A social media campaign promoting educational videos proved efficient and cost-effective, and similar campaigns will be useful for quality improvement projects directed toward medical trainees.

That’s the message from “A social media campaign to promote safe technique in femoral access,” which will be presented during the Vascular Quality Initiative (VQI) annual meeting from 11:05–11:15 a.m. Wednesday in National Harbor 2/3, site of the 2023 Vascular Annual Meeting (VAM).

Cassius I. Ochoa Chaar, MD, MS, of the Division of Vascular Surgery and Endovascular Therapy at Yale University School of Medicine, and Joshua J. Huttler, BA, and MD candidate, also of Yale University School of Medicine will present the campaign and its conclusions.

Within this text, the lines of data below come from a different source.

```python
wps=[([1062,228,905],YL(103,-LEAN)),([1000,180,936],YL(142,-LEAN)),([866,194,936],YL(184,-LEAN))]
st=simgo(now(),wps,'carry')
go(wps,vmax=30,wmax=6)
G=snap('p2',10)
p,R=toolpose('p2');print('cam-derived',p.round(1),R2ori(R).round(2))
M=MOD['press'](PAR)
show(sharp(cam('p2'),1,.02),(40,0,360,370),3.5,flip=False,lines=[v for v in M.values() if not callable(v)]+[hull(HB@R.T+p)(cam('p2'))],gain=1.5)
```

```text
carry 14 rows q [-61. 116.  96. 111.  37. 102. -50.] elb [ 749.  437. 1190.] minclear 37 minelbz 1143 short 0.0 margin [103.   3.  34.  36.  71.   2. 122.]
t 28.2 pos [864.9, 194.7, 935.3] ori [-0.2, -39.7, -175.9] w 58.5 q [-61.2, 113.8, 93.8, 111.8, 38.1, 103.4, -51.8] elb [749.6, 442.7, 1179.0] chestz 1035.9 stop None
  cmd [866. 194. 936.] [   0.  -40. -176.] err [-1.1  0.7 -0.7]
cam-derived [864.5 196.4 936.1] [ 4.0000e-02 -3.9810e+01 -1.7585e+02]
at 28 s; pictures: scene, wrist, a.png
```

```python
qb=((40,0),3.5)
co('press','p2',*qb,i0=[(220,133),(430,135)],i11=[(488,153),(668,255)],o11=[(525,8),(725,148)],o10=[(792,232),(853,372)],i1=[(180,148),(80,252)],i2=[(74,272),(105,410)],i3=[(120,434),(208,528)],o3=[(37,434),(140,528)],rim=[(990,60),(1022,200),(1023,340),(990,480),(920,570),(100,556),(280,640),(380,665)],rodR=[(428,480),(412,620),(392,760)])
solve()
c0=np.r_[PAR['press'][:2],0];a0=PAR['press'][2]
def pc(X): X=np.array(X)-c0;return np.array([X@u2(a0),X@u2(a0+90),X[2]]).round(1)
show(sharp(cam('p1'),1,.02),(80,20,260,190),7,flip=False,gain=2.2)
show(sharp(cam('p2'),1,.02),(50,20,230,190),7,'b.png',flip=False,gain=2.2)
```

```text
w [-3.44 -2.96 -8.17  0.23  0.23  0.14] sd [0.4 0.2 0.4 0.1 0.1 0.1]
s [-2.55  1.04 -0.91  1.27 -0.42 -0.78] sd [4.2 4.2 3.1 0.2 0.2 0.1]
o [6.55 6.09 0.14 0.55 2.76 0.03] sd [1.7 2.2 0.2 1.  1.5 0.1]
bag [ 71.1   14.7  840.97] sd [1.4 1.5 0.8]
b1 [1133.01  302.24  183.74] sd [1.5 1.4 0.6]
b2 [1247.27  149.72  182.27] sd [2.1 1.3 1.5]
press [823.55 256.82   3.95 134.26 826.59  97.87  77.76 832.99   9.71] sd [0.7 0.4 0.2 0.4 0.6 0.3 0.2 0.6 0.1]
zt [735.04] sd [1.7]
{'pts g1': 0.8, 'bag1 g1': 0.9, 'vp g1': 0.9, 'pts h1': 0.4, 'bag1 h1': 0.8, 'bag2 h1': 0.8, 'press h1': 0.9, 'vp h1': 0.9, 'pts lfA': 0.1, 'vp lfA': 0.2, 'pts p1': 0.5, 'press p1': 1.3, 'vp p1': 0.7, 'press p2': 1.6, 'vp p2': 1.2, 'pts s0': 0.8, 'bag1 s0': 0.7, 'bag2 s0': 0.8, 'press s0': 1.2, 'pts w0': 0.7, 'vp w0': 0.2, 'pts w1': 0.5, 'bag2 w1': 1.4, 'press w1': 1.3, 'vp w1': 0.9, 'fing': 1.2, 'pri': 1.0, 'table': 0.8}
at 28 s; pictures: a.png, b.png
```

The effort grew out of an objective to “standardize access protocol and reduce access-relating bleeding complications,” according to the authors. Issues included department differences in femoral access technique and a cadaveric groin dissection study that showed significant anatomic variation in anatomy.

The team created the “No Guess with Access” quality improvement campaign, which included surveys, posters, teaching sessions, the Yale School of Medicine newsletter, an instructional video on “optimal femoral access corrects anatomical error” and the social medica campaign on Twitter and YouTube.

The “No Guess with Access” training video was posted on YouTube; links on social media publicized it, calling the video “an essential training video for all endovascular specialists for safe femoral access techniques.” The social media campaign included 16 weeks of paid advertising on Twitter, targeting health care professionals, specifically medical trainees.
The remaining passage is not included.